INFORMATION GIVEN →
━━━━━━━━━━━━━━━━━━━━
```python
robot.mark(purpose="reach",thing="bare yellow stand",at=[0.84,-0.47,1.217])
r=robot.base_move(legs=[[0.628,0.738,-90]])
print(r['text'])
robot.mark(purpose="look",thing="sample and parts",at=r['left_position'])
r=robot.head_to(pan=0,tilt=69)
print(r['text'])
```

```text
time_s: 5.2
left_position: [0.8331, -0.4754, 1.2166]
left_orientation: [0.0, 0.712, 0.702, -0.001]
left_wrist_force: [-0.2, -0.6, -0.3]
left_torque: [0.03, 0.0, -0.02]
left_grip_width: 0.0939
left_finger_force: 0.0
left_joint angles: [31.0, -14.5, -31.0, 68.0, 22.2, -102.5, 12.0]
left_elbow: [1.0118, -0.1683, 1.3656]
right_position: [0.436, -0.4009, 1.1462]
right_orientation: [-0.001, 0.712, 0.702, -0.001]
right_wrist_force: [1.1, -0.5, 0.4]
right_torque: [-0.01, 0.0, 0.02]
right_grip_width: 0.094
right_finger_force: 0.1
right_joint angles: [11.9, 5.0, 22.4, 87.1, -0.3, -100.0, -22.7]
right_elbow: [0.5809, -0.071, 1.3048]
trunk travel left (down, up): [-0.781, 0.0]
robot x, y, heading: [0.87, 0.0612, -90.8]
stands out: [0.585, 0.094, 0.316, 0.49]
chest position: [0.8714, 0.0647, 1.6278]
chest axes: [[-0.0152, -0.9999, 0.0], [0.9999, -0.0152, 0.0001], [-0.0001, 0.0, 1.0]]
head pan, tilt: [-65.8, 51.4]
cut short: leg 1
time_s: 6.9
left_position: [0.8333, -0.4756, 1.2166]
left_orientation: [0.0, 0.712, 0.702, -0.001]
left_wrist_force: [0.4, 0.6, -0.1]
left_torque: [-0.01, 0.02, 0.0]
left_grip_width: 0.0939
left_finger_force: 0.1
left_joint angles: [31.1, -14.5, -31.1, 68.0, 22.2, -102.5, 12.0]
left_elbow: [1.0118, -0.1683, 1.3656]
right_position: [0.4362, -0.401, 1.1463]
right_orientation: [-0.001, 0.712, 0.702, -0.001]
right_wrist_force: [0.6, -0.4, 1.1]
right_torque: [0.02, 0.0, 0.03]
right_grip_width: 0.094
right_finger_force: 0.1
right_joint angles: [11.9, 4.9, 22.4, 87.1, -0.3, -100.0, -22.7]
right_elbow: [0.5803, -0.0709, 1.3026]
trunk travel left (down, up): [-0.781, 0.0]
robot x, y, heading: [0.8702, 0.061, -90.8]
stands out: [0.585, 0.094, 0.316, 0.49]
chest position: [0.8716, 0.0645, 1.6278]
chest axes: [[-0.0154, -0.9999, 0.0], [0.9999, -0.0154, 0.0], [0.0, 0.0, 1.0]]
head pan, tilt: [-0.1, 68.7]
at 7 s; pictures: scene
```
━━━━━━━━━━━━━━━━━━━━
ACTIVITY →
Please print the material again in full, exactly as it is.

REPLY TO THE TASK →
```python
robot.mark(purpose="reach",thing="bare yellow stand",at=[0.84,-0.47,1.217])
r=robot.base_move(legs=[[0.628,0.738,-90]])
print(r['text'])
robot.mark(purpose="look",thing="sample and parts",at=r['left_position'])
r=robot.head_to(pan=0,tilt=69)
print(r['text'])
```

```text
time_s: 5.2
left_position: [0.8331, -0.4754, 1.2166]
left_orientation: [0.0, 0.712, 0.702, -0.001]
left_wrist_force: [-0.2, -0.6, -0.3]
left_torque: [0.03, 0.0, -0.02]
left_grip_width: 0.0939
left_finger_force: 0.0
left_joint angles: [31.0, -14.5, -31.0, 68.0, 22.2, -102.5, 12.0]
left_elbow: [1.0118, -0.1683, 1.3656]
right_position: [0.436, -0.4009, 1.1462]
right_orientation: [-0.001, 0.712, 0.702, -0.001]
right_wrist_force: [1.1, -0.5, 0.4]
right_torque: [-0.01, 0.0, 0.02]
right_grip_width: 0.094
right_finger_force: 0.1
right_joint angles: [11.9, 5.0, 22.4, 87.1, -0.3, -100.0, -22.7]
right_elbow: [0.5809, -0.071, 1.3048]
trunk travel left (down, up): [-0.781, 0.0]
robot x, y, heading: [0.87, 0.0612, -90.8]
stands out: [0.585, 0.094, 0.316, 0.49]
chest position: [0.8714, 0.0647, 1.6278]
chest axes: [[-0.0152, -0.9999, 0.0], [0.9999, -0.0152, 0.0001], [-0.0001, 0.0, 1.0]]
head pan, tilt: [-65.8, 51.4]
cut short: leg 1
time_s: 6.9
left_position: [0.8333, -0.4756, 1.2166]
left_orientation: [0.0, 0.712, 0.702, -0.001]
left_wrist_force: [0.4, 0.6, -0.1]
left_torque: [-0.01, 0.02, 0.0]
left_grip_width: 0.0939
left_finger_force: 0.1
left_joint angles: [31.1, -14.5, -31.1, 68.0, 22.2, -102.5, 12.0]
left_elbow: [1.0118, -0.1683, 1.3656]
right_position: [0.4362, -0.401, 1.1463]
right_orientation: [-0.001, 0.712, 0.702, -0.001]
right_wrist_force: [0.6, -0.4, 1.1]
right_torque: [0.02, 0.0, 0.03]
right_grip_width: 0.094
right_finger_force: 0.1
right_joint angles: [11.9, 4.9, 22.4, 87.1, -0.3, -100.0, -22.7]
right_elbow: [0.5803, -0.0709, 1.3026]
trunk travel left (down, up): [-0.781, 0.0]
robot x, y, heading: [0.8702, 0.061, -90.8]
stands out: [0.585, 0.094, 0.316, 0.49]
chest position: [0.8716, 0.0645, 1.6278]
chest axes: [[-0.0154, -0.9999, 0.0], [0.9999, -0.0154, 0.0], [0.0, 0.0, 1.0]]
head pan, tilt: [-0.1, 68.7]
at 7 s; pictures: scene
```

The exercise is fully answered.